Commercialization demanded a different kind of discipline. Steps that were acceptable in a research setting had to be simplified or eliminated. Environmental conditions had to be controlled and inputs had to be consistent. Processing windows had to be defined and followed. The work shifted from asking what was possible to deciding what was allowable. That shift can feel constraining, but it’s what turns an invention into something usable
Validating Results
Validation followed the same logic. We deliberately tested the material on widely available, fused-deposition-modeling systems rather than limiting evaluation to specialized, high-cost equipment. That decision was not driven by marketing—it was a manufacturing choice. If a technology performs only under narrow, capital-intensive conditions, it will struggle to scale, regardless of how impressive it appears on paper.

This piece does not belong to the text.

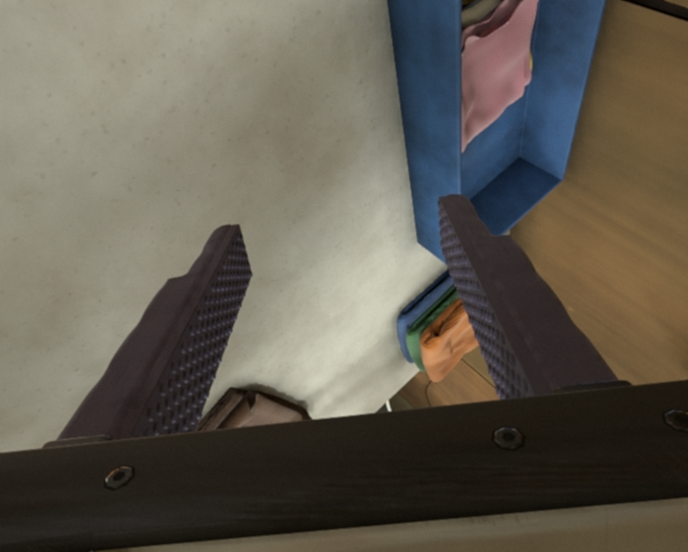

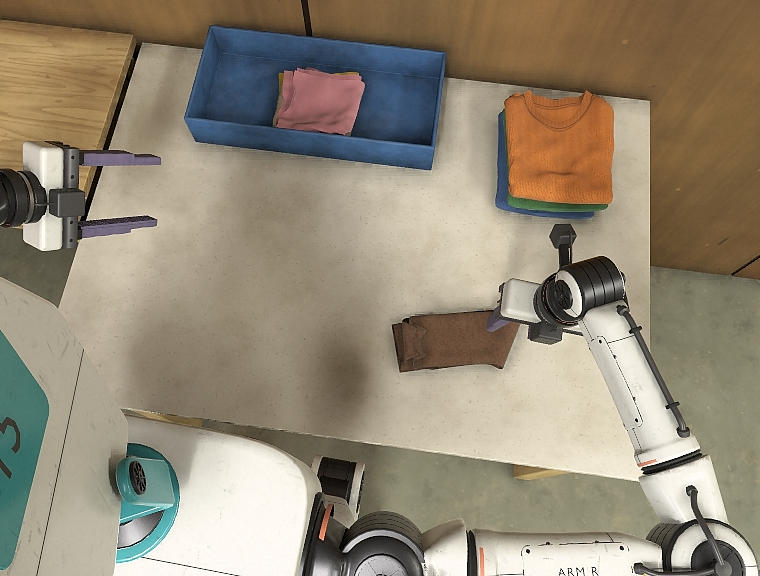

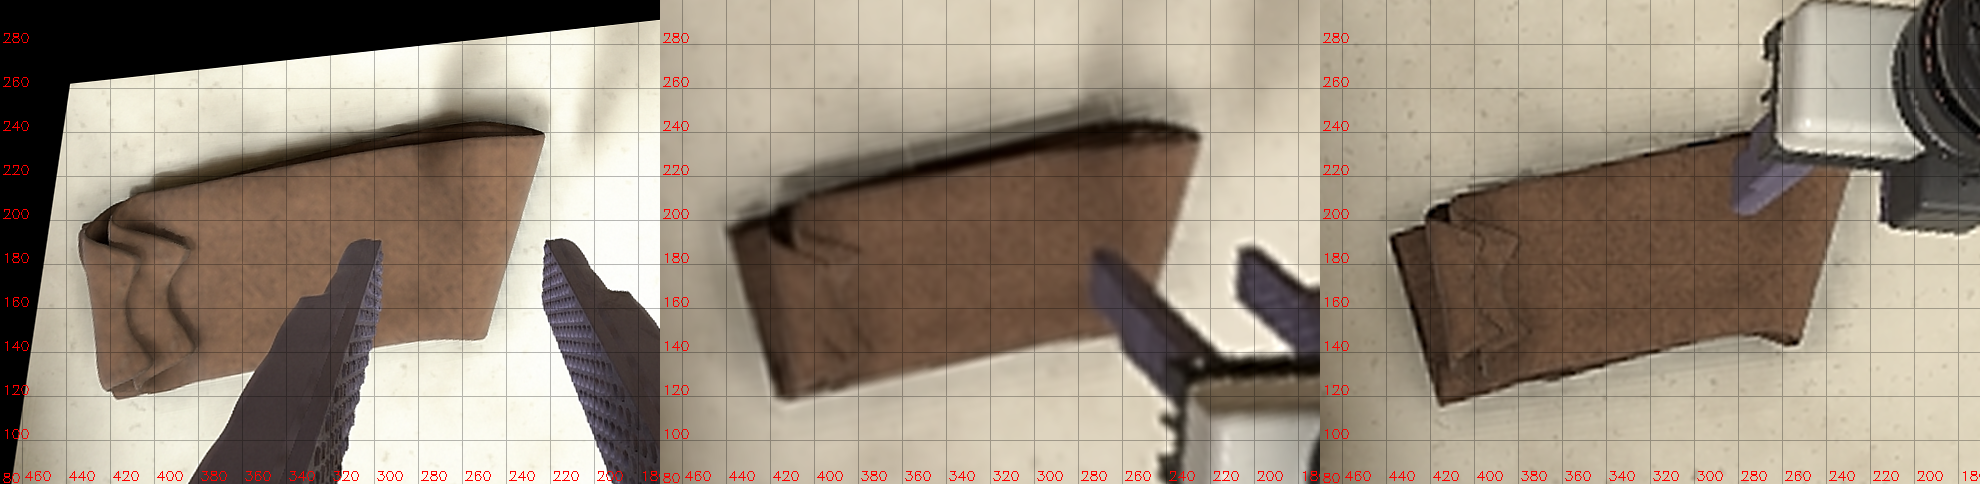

Testing on common platforms exposed realities that more controlled systems would have hidden. It forced both the material and the process to tolerate variation, not just ideal settings. That work mattered more than incremental performance gains because it built confidence that the technology could function outside a lab or demonstration environment.
This approach also addressed a broader industry reality. Additive manufacturing electronics have been promised for decades, often tied to expensive systems and narrow use cases. Engineers are understandably skeptical. Commercial credibility comes from placing a material into the same printers, environments and workflows that engineers manage every day and allowing it to prove itself there.
Today, adoption is strongest in sectors accustomed to balancing performance, risk and qualification, including defense, aerospace, space systems and research organizations. These environments recognize that new manufacturing approaches require iteration, documentation and time before becoming routine. Traditional electronics manufacturers tend to move more cautiously; not because the technology lacks merit, but because existing process stacks are highly optimized and difficult to disrupt without a clear manufacturing advantage.
This is the part of the story that is often glossed over. Most deep technologies don’t fail because they don’t work; they fail because manufacturing discipline is treated as a problem to solve later. By the time that gap becomes visible, momentum is often gone.
Commercializing deep technology is possible, but only when manufacturing readiness is treated as a governing constraint from the start. Professional communities such as SME matter because they reinforce that reality. They create space for innovation to be evaluated not just on what is technically achievable, but on whether it can be produced, supported and sustained over time.
That’s the difference between an experiment and infrastructure.